Rose and her father live in a nearby prairie, protected by a Native American called Kotori. Victor, disguised as a priest, tracks them down and kills Rose's father. After reaching the prairie, Silas ties Jay to a tree to keep him from harm. Silas rushes to the house to warn Rose of Payne's gang but is wounded by Victor. Payne and his men murder Victor and assault the house.

Jay frees himself and runs to the house. After Kotori and most of Payne's gang are killed in the fire fight, Rose realizes she has shot Jay in the confusion. While she comforts him, Payne enters the house. Rose, facing Jay (and with Payne behind her), is able, unbeknownst to Payne, to turn the pistol around so Jay can shoot at Payne, which Jay does, killing Payne. As Jay dies, Silas tells Rose that Jay loved her "with all his heart." Silas stays with Rose and the Swedish children.

==Cast==
- Kodi Smit-McPhee as Jay Cavendish
- Michael Fassbender as Silas Selleck
- Ben Mendelsohn as Payne
- Caren Pistorius as Rose Ross
- Rory McCann as John Ross
- Edwin Wright as Victor the Hawk
- Michael Whalley as The Kid
- Andrew Robertt as Werner
- Madeleine Sami as Marimacho
- Brian Sergent as Peyote Joe
- Bryan Michael Mills as The Minstrel
- Kalani Queypo as Kotori
- Ken Blackburn as Josh McKenzie

==Production==
On 19 September 2013, it was announced that Michael Fassbender, Kodi Smit-McPhee, and Ben Mendelsohn had joined the cast of Slow West, produced by Film4 Productions.
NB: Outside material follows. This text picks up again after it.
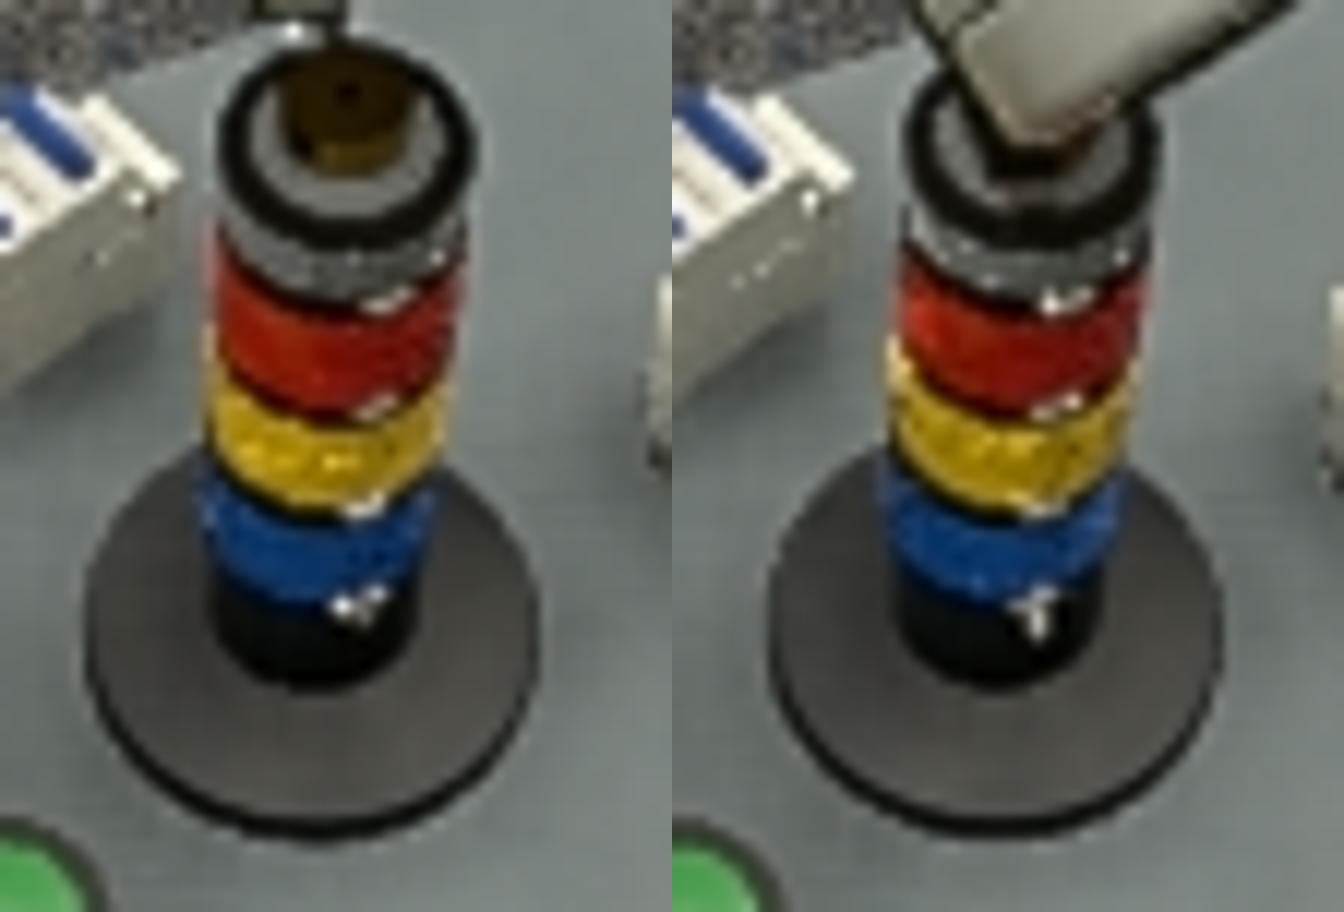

Principal photography commenced on 21 October 2013 in New Zealand, which stood in for the film's Colorado setting. The flashbacks set in the Scottish Highlands were filmed in Wester Ross. Maclean, who is Scottish, "felt the scenes in Scotland had to be shot there" and not in New Zealand.
==Reception==
The film received critical acclaim upon its premiere at Sundance. On Metacritic, the film has a score of 73 out of 100, based on 27 reviews, indicating "generally favorable reviews".

Rodrigo Perez of The Playlist in his review said: "Slow-burning and simmering, Slow West knows how to kick the voltage into high gear." Bilge Ebiri of New York magazine gave the film a positive review, and said that it is "an absurdist, melancholy coming-of-age tale that jumps from odd comedy to striking violence to stirring reflection". Michelle Orange of SBS gave the film four-out-of-five stars, and said that "Slow West is defined by a kind of loving ambivalence—about its hero, its genre, and perhaps most of all about a landscape so harsh and so beautiful it almost makes a man hope to die."